Mr. Baig who was secretary to the Quaid-i-Azam from 1934 to 1940, wrote that the President of the Muslim League, Quaid-i-Azam Muhammad Ali Jinnah (1876-1948), ‘Though extremely articulate vocally, he had surprisingly little facility for expressing himself in writing and was glad to pass on most of this work to me’.

The Quaid-i-Azam at the time of partition wanted Nawab Iftikhar Husain Mamdot (1905-1969), who had become President of the Punjab Muslim League on the death of his father, to be the Chief Minister of Punjab instead of Oxford educated Malik Sir Feroze Khan Noon (1893-1970) who was High Commissioner of India to the United Kingdom from 1936 to 1941, Indian member of the Viceroy’s Council from 1941 to 1943, and was far more qualified to run the government. The Quaid sent Chaudhry Khaliquzzaman to preside over the election and ensure that the Punjab Muslim League Assemby party did not elect Noon. The same was the case in Bengal, where the Quaid-i-Azam preferred Sir Khawaja Nazimuddin (1894-1964) of the Nawab of Dacca family to the more competent Oxford educated Huseyn Shaheed Suhrawardy (1892-1963), who with Abul Hashem was architect of Muslim League victory in election in Bengal. Suhrawardy, who was prime minister of undivided Bengal, was not only replaced by Nazimuddin, but was barred from entering East Pakistan and a special resolution was passed to annul his membership of the Pakistan Constituent Assembly.

The President of the Muslim League, Quaid-i-Azam Muhammad Ali Jinnah, got himself elected as the first president of the sovereign assembly of Pakistan on 11 August 1947. He became the first governor-general, the head of state of the independent and sovereign Pakistan on 15 August 1947. Although Nawabzada was the prime minister, the Quaid-i-Azam chose the cabinet and presided over its meetings, a practice which British monarchs had not indulged in for two centuries.

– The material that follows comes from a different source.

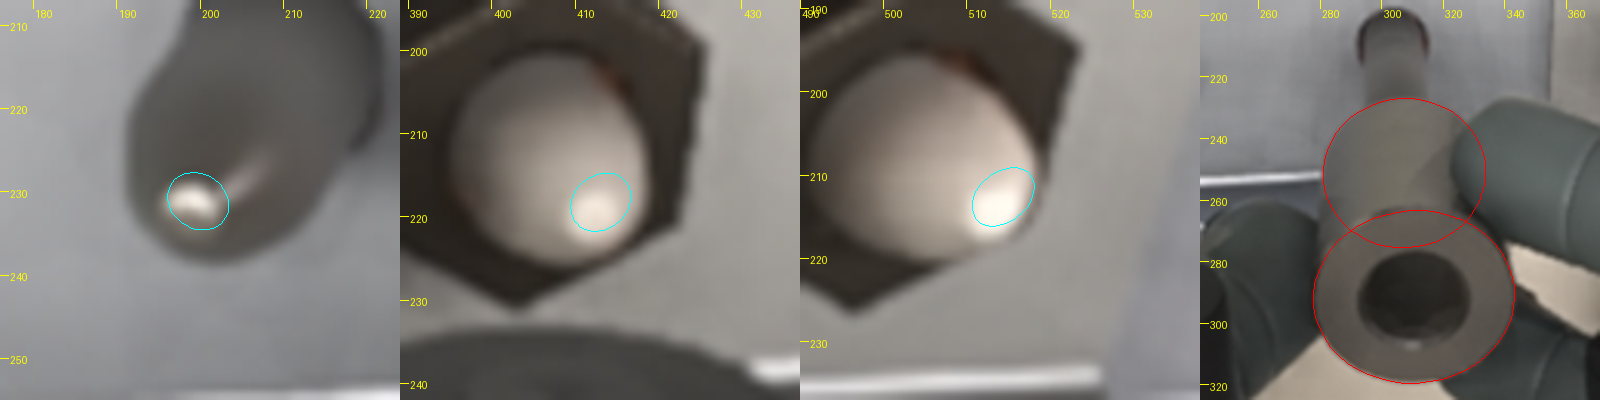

The cabinet passed a special resolution to allow Jinnah to deal with provincial ministers, and in case of central ministers, his decision was made final.

After the 1945-46 elections, the Quaid-i-Azam declared that he had achieved the sort of success which even dictators like Hitler and Mussolini had never hoped for, and did not mind behaving in that manner even to those who were closest to him beginning with his only child, who married against his wishes.

Raja Amir Ahmed Khan of Mahmudabad (1914-1973) was an important member of the All India Muslim League as treasurer of the All India Muslim League, President of the All India Muslim Student Federation and member of the All-India Muslim League Working Committee. The Quaid was so rude to Raja Saheb, who was staying with him, that Raja Saheb packed his bags and left, although he had to wait for hours at the railway station before he got a train, and lived in Iraq rather than in Pakistan after Independence.

The Quaid-i-Azam appointed Yusuf Haroon (1916-2011) as one of the youngest Muslim League members of the Indian Constituent Assembly. He had sent him to Bantwa to persuade the Memon community to transfer their business to Pakistan. Yet the Quaid-i-Azam threatened Yusuf Haroon with arrest for disagreeing with him. Thereupon, Yusuf Haroon told me that he took the first flight to UK. Both of these blue-eyed boys of the Quaid-i-Azam were like family members to him and they and their parents had played key roles in the Freedom Movement. After the death of the Quaid-i-Azam, Liaquat Ali Khan made Yusuf Haroon the youngest Chief Minister of Sindh. He released Masud Khadarposh‘s dissenting note to the Hari Commission, in which Masood had condemned the absentee landlordism with arguments from Islam, and recommended confiscation of feudal properties to free the peasants from unbearable oppression. Yusuf Haroon also tabled a bill for land reform which was not liked by Sindhi politicians. Therefore he was sent to Australia as the High Commissioner of Pakistan, where a well knowm American magazine nominated him as one of the ten most handsome diplomats. He was known in intimate circles as Sani, which was short for Yusuf Sani, i.e., the Second Yusuf, a name given to him by Jamal Mian for his good looks.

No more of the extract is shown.